Editor’s Note: In response to senior Pepperdine administrators censoring artwork at the Frederick R. Weisman Museum of Art in early October, faculty from Seaver College’s Fine Arts Division crafted and signed off on the release of the following statement, first published on the @pepperdinestudioarts Instagram page. The statement will also be sent to the Seaver Faculty Senate.
Statement from the Fine Arts Division, Seaver College:
We, the faculty of the Fine Arts Division at Seaver College, affirm our full and unwavering support for our students and their right to engage in creative inquiry without fear of censorship. We also express our support for the artists whose work was included in Hold My Hand in Yours – particularly Elana Mann and AMBOS – whose pieces were censored, as well as for the artists who withdrew their work in solidarity. The events surrounding the removal of the Hold My Hand in Yours exhibition from the Weisman Museum of Art have deeply affected our students, who witnessed the silencing of research, artistic expression, and academic collaboration.

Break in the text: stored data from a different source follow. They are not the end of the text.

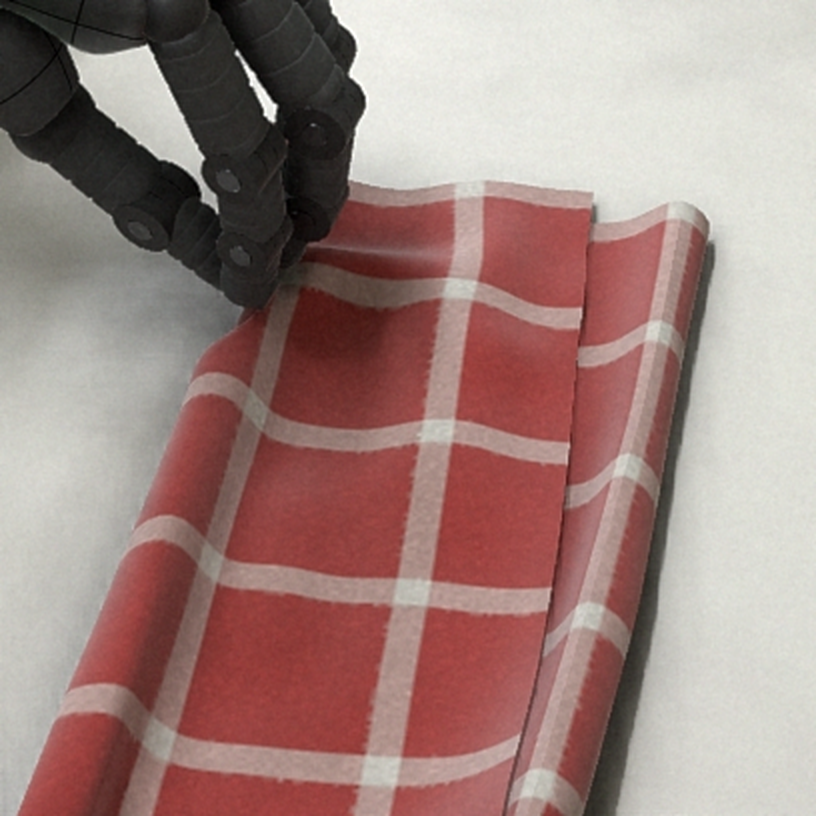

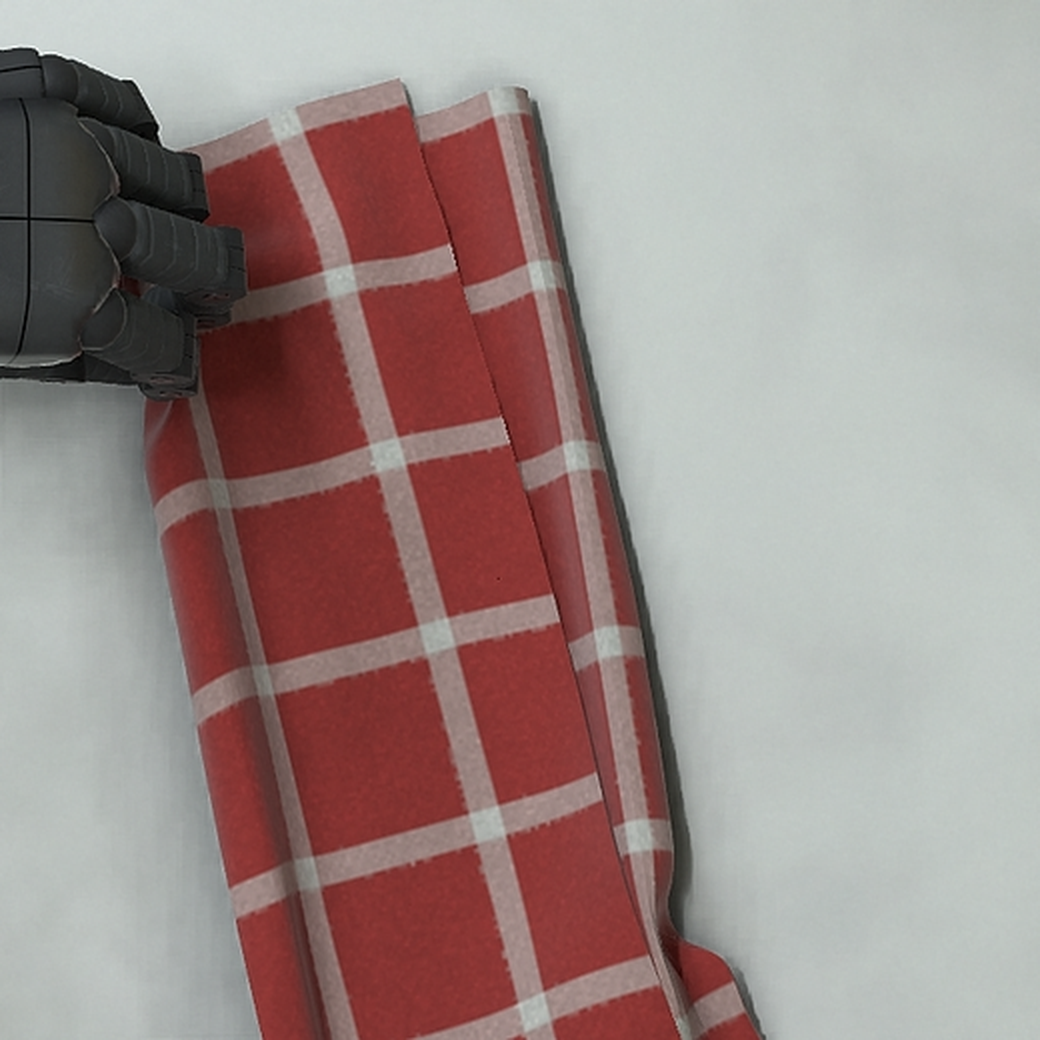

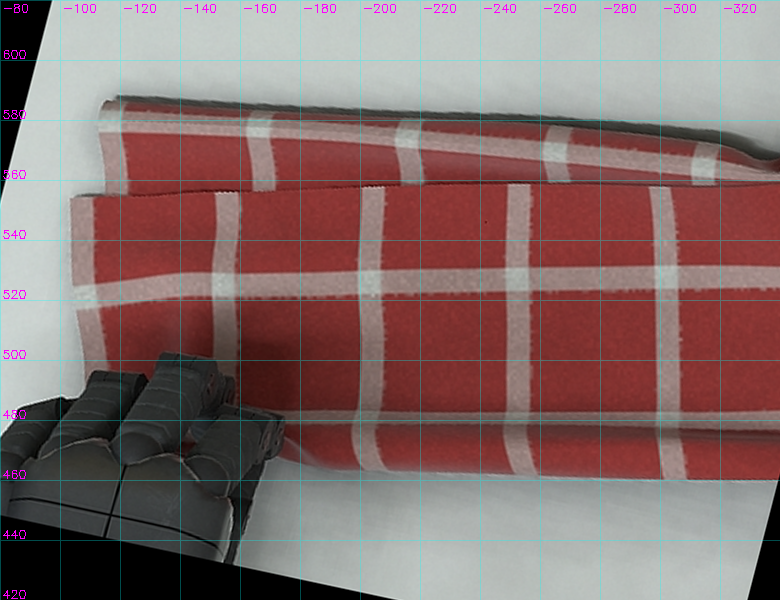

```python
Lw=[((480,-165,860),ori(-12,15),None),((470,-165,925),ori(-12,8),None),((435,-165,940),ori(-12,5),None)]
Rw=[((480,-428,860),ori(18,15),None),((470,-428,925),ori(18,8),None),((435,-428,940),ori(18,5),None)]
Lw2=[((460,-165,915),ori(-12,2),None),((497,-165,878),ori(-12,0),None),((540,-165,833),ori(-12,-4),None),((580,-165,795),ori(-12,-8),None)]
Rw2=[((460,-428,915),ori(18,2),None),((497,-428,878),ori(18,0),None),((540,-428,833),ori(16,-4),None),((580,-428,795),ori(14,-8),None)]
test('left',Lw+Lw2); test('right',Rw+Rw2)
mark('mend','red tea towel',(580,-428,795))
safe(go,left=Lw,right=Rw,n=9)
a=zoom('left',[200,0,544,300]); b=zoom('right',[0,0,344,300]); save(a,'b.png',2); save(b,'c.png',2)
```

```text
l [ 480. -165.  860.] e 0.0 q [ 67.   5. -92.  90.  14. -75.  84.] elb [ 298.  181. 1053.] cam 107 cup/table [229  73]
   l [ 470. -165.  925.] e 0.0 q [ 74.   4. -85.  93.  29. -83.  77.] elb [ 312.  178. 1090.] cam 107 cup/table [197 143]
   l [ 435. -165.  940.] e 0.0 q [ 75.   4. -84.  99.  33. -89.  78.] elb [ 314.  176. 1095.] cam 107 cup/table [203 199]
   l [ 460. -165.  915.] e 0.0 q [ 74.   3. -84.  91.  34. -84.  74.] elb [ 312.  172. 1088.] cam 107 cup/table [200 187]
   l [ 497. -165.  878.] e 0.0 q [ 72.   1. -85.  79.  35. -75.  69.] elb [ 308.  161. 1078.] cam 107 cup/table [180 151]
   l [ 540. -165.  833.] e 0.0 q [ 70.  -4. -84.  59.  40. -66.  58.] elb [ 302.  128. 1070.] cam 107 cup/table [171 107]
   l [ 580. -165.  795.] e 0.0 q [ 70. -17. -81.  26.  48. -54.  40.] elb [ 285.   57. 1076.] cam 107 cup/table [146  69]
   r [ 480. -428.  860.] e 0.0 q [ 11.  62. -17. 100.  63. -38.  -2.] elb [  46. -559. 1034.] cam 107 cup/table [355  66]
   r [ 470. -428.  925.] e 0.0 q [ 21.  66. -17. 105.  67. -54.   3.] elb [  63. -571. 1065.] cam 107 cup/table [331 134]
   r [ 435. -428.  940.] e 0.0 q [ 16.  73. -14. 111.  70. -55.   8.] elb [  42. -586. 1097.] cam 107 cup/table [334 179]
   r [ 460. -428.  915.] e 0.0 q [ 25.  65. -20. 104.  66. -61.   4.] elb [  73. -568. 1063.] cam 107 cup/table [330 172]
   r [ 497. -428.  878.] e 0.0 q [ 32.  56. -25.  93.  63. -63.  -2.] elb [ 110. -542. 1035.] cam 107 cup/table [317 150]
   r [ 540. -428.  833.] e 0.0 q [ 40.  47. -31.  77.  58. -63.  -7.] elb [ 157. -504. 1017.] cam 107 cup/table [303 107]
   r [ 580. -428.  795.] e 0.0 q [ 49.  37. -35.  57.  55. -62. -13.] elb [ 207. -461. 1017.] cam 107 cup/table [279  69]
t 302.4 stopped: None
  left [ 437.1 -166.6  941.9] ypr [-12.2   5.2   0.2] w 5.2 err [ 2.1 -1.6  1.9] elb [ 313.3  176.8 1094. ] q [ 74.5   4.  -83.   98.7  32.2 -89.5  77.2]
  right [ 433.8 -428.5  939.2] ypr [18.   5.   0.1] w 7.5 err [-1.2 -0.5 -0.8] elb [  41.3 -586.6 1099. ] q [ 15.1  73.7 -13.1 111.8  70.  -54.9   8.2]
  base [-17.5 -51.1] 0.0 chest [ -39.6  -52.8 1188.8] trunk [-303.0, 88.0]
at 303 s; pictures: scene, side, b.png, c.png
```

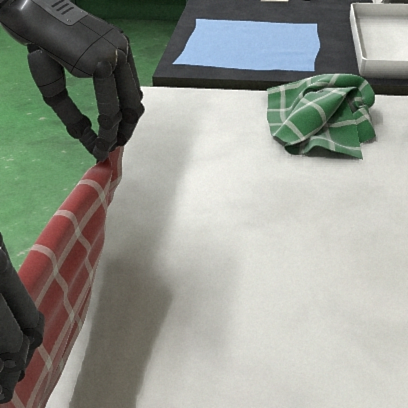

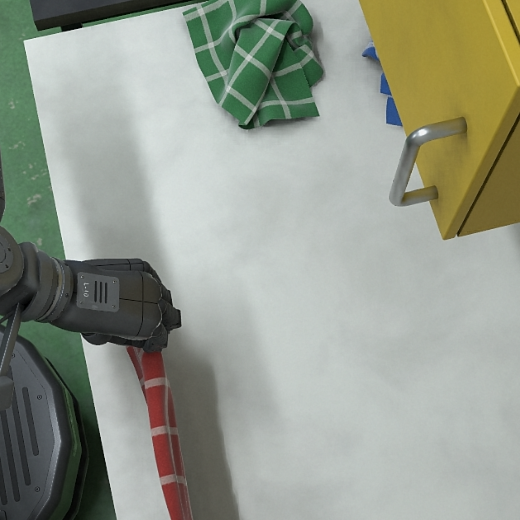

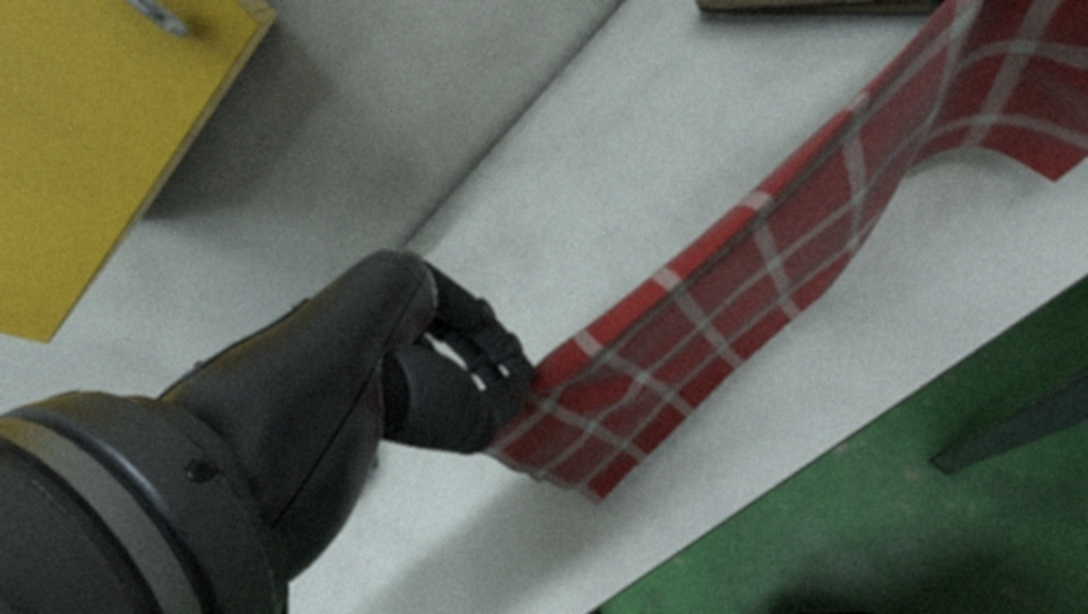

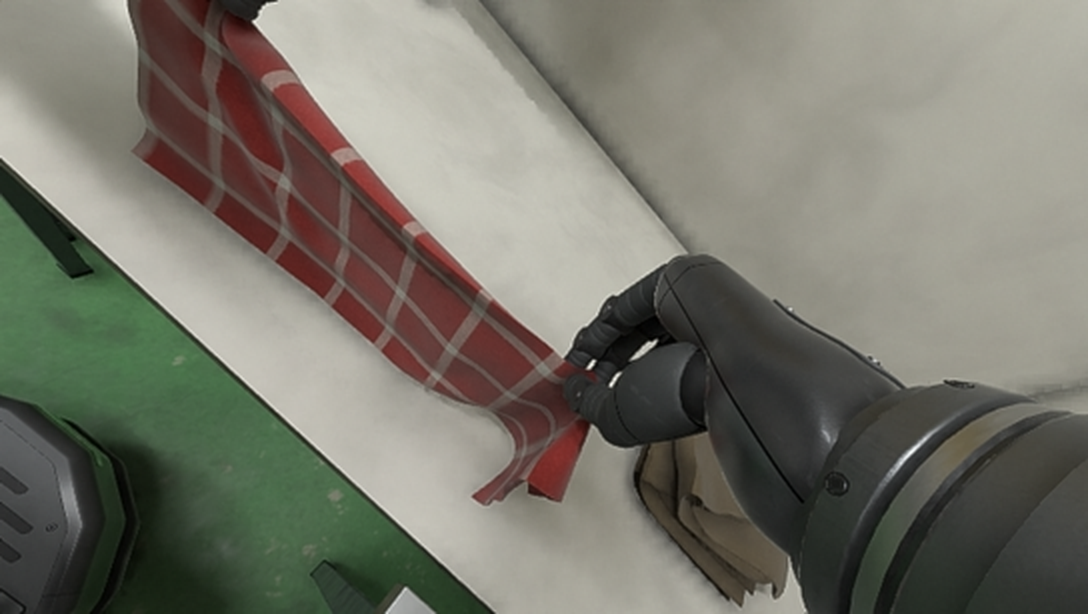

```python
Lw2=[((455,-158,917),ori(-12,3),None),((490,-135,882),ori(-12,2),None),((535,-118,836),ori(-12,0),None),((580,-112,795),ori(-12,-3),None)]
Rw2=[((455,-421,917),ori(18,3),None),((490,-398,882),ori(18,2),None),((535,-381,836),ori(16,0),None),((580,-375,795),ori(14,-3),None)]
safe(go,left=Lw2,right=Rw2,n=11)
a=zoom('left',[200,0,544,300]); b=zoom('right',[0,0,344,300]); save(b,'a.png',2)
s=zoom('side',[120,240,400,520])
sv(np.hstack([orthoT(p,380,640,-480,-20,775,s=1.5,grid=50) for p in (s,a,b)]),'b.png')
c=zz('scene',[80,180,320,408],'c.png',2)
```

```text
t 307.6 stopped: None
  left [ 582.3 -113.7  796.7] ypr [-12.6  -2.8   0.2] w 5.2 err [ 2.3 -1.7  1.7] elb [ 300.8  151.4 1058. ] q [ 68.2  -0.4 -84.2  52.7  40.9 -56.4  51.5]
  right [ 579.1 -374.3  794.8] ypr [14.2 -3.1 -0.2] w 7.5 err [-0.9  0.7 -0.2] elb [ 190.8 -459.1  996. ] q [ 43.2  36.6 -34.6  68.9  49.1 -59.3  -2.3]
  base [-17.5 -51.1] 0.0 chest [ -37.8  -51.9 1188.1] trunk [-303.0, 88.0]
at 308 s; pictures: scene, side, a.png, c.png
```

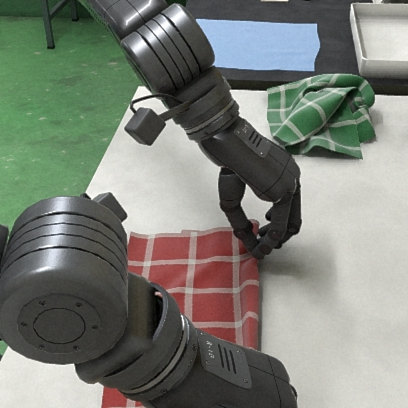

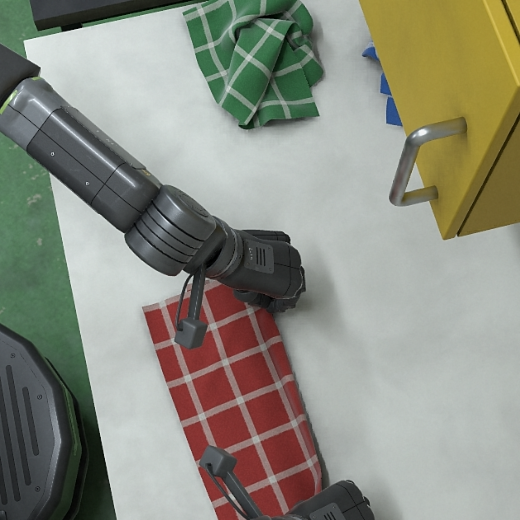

Art, at its core, is a vehicle for inquiry and a means of examining, questioning, and understanding the world around us. As educators and scholars, we believe that the freedom to explore complex and challenging ideas is central to the mission of a Christian liberal arts education such as Pepperdine University. Suppressing artwork because it is perceived as “political” undermines this mission and erodes trust in the academic process. That process depends on curiosity, experimentation, and trial and error, and when it is disrupted, the integrity of the arts as a discipline is compromised.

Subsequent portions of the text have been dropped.